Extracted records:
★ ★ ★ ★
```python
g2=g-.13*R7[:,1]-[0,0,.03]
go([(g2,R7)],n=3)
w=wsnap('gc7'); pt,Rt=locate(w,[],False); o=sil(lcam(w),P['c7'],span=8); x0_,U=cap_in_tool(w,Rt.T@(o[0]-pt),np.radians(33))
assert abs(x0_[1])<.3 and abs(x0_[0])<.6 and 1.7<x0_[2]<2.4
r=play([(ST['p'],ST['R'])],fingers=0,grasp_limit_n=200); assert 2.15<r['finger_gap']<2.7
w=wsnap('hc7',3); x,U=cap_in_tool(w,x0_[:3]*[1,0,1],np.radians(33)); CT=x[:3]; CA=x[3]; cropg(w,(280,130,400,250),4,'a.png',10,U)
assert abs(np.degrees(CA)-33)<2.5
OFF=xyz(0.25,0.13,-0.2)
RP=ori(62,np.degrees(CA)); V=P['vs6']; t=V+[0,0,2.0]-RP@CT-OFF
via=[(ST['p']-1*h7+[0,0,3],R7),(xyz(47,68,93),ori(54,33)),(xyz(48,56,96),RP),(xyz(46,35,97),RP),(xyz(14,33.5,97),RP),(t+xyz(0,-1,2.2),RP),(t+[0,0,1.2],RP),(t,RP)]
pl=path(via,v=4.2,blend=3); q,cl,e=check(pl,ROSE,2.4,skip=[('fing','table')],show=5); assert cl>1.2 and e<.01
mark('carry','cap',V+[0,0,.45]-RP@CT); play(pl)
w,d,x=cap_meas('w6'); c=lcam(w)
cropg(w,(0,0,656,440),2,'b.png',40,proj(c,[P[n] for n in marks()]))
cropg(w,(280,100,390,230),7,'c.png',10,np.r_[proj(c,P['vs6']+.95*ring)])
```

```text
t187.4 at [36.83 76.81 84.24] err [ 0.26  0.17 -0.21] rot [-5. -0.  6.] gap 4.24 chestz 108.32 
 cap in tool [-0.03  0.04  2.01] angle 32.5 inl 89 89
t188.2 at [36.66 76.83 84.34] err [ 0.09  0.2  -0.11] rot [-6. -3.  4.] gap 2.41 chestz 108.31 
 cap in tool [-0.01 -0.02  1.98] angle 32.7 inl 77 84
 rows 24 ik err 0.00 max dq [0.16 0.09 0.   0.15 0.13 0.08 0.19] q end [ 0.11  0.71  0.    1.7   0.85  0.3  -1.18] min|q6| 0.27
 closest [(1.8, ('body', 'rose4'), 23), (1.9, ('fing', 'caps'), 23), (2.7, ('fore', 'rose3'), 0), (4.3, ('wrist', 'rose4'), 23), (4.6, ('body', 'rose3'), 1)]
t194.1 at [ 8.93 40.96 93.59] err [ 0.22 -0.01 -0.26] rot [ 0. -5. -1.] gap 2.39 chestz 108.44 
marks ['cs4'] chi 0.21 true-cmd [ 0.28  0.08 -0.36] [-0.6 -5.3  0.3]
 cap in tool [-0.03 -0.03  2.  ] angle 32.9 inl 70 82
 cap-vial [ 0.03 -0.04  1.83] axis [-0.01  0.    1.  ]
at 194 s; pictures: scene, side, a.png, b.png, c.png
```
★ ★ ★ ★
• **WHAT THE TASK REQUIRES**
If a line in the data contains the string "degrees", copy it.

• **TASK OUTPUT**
assert abs(np.degrees(CA)-33)<2.5
RP=ori(62,np.degrees(CA)); V=P['vs6']; t=V+[0,0,2.0]-RP@CT-OFF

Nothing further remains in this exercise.